I was “that” kid on the bus – you know, the one who said to the sweet, little old lady that complimented my ‘new dolly from Santa,’ “There IS no Santa Claus, we’re Jewish, I got this dolly for Chanukah, which is 8 days, so I get a present a day!” (to the which, she would blush, and turn the other way).
This continued into my adolescent years, having survived the earlier years of a Yeshiva-like day school, that my parents pulled me out of at the end of 3rd grade (and promptly sent me to see a child-psychologist, to deal with the verbal abuse from the Rabbi’s, and my own social-awkwardness, but that’s another blog entry for another day…). In High School, I was the kid who stormed the Principal’s office demanding that EVERY religion be represented in the office decorations or NONE AT ALL. (I was a little miffed that they had a Christmas tree displayed prominantly in the window of the school office).

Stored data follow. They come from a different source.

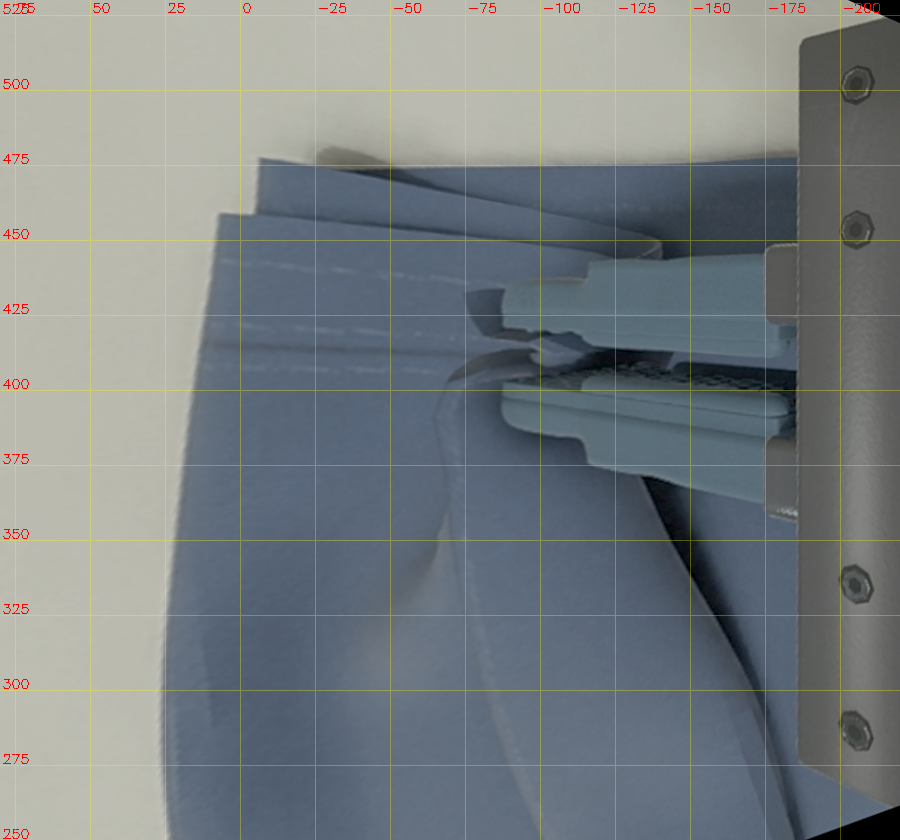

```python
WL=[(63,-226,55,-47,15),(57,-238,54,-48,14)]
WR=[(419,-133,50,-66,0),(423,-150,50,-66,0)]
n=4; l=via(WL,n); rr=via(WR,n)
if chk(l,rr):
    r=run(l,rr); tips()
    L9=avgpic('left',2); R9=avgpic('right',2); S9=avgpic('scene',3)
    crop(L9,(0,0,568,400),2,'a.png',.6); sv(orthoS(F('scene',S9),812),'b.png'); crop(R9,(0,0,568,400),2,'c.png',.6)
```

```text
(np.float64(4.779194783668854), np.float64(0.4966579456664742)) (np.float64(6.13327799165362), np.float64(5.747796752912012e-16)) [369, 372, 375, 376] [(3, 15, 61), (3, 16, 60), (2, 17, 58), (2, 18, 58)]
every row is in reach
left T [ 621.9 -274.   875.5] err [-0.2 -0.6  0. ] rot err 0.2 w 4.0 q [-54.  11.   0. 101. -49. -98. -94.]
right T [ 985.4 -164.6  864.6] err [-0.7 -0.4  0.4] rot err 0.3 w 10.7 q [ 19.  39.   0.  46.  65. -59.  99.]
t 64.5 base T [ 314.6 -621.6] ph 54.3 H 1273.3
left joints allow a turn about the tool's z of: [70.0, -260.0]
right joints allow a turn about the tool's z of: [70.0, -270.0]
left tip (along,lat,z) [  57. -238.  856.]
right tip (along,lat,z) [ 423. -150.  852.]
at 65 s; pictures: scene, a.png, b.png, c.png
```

This continued into my adult-hood, as I’m that obnoxious little bugger that responds to all of the “Merry Christmas’s” with “Happy Chanukah!” I figure – if you are going to assume that I celebrate Christmas, I will assume that you celebrate Chanukah with me.
Usually, my charming smile lets them know that I am lovingly messing with them. Sometimes, however, it really confuses people. Mostly in places that aren’t NY. When I was on the road with the Flaming Idiots, and we’d go to bizarre, unheard of sections of the hinterlands, I got REALLY Funny looks, the kind that made me think that they really did believe that there is nothing BUT Christmas out there in this wide, wide, vast, multi-cultured world.
So when I heard that Target was changing their signs to say “Happy Holidays,” Instead of “Merry Christmas,” it just made my heart smile with glee – it made me feel as if someone was paying attention. If perhaps, one of the charming folks that I shared my “Happy Chanukah” with was listening, and they told their cousin Sally that there was this girl they met in Oskaloosa, Iowa who wished me a “Happy Chanukah,” and did you know, she was real-nice-like. It made me feel a little more able to tolerate that damn Drummer Boy song in the deli on the corner, because hey! Target, a major monolopy of suburban capitalism, was becoming a little more “inclusive.”
And then I came across this: American Fmaily Association boycotts Target They want to BOYCOTT Target for NOT saying “Merry Christmas.”
These people just get under my skin.
I just don’t get it anymore. Isn’t the whole message of Jesus to be loving and kind to all? And not be exclusive? Wasn’t that the whole point of Christianity to begin with? It has turned ugly, in so many ways.
Now there are TONS of normal, goodhearted Christians out there, of course, but I’m pointing my finger at these wack-jobs.
I’ve spent the majority of my life trying to be inclusive of everyone, and will continue to do so.